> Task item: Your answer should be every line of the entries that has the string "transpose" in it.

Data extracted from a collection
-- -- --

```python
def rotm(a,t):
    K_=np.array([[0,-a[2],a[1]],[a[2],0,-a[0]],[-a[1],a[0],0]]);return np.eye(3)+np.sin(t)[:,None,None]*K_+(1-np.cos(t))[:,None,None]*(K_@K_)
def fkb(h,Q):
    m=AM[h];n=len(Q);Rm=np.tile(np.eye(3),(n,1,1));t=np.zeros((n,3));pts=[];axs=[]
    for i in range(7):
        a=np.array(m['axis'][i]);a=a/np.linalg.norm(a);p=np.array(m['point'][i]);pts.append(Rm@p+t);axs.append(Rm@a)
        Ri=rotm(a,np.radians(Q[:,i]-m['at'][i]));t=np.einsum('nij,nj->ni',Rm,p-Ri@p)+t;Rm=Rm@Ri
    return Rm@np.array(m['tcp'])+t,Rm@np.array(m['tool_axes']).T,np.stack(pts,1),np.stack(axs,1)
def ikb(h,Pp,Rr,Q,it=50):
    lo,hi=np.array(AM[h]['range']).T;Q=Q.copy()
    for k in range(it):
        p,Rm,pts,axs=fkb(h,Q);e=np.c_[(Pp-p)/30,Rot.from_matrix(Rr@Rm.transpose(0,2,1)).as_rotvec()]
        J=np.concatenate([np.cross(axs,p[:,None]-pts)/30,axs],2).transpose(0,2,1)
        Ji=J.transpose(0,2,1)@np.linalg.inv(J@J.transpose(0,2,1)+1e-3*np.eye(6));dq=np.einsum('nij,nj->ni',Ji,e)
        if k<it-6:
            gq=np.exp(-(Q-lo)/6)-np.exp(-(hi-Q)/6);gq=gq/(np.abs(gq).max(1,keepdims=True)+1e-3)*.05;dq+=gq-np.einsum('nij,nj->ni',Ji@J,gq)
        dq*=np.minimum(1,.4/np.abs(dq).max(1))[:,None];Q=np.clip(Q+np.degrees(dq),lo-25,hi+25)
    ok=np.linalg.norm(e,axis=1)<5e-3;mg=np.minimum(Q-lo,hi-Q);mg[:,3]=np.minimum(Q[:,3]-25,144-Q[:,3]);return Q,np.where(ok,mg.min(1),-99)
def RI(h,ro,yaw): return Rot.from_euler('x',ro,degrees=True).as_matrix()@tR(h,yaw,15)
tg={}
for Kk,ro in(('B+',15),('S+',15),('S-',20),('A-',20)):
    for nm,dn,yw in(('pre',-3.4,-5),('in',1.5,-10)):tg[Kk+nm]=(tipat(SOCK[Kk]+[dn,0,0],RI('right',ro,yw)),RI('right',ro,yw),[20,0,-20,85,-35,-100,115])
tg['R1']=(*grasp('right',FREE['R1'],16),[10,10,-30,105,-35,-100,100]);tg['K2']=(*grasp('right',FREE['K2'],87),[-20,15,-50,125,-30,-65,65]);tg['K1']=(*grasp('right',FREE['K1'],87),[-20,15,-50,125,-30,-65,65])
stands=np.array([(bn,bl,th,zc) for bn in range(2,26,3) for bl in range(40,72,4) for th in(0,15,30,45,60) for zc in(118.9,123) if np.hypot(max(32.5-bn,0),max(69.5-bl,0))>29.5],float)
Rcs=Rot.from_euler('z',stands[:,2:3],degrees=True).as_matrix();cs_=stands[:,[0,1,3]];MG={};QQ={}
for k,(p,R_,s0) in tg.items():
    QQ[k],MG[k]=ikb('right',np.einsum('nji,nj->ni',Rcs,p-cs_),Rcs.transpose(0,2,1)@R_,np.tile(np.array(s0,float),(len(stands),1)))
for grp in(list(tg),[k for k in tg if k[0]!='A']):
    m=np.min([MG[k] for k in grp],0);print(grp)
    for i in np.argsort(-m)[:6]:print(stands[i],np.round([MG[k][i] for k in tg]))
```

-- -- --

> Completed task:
        p,Rm,pts,axs=fkb(h,Q);e=np.c_[(Pp-p)/30,Rot.from_matrix(Rr@Rm.transpose(0,2,1)).as_rotvec()]
        J=np.concatenate([np.cross(axs,p[:,None]-pts)/30,axs],2).transpose(0,2,1)
        Ji=J.transpose(0,2,1)@np.linalg.inv(J@J.transpose(0,2,1)+1e-3*np.eye(6));dq=np.einsum('nij,nj->ni',Ji,e)
    QQ[k],MG[k]=ikb('right',np.einsum('nji,nj->ni',Rcs,p-cs_),Rcs.transpose(0,2,1)@R_,np.tile(np.array(s0,float),(len(stands),1)))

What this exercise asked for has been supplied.